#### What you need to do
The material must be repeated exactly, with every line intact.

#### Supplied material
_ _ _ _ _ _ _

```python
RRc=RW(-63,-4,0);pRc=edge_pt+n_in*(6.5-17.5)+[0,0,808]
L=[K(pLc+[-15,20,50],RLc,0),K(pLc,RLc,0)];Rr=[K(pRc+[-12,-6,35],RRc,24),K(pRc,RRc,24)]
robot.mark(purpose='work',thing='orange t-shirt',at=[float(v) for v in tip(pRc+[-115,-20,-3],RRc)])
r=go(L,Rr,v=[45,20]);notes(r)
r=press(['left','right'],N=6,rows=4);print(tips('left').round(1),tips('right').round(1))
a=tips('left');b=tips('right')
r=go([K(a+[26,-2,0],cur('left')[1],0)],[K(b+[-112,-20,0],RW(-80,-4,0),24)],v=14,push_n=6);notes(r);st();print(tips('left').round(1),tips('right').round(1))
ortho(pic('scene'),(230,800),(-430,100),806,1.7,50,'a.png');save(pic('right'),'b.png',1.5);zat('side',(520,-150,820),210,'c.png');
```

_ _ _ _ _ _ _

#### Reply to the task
```python
RRc=RW(-63,-4,0);pRc=edge_pt+n_in*(6.5-17.5)+[0,0,808]
L=[K(pLc+[-15,20,50],RLc,0),K(pLc,RLc,0)];Rr=[K(pRc+[-12,-6,35],RRc,24),K(pRc,RRc,24)]
robot.mark(purpose='work',thing='orange t-shirt',at=[float(v) for v in tip(pRc+[-115,-20,-3],RRc)])
r=go(L,Rr,v=[45,20]);notes(r)
r=press(['left','right'],N=6,rows=4);print(tips('left').round(1),tips('right').round(1))
a=tips('left');b=tips('right')
r=go([K(a+[26,-2,0],cur('left')[1],0)],[K(b+[-112,-20,0],RW(-80,-4,0),24)],v=14,push_n=6);notes(r);st();print(tips('left').round(1),tips('right').round(1))
ortho(pic('scene'),(230,800),(-430,100),806,1.7,50,'a.png');save(pic('right'),'b.png',1.5);zat('side',(520,-150,820),210,'c.png');
```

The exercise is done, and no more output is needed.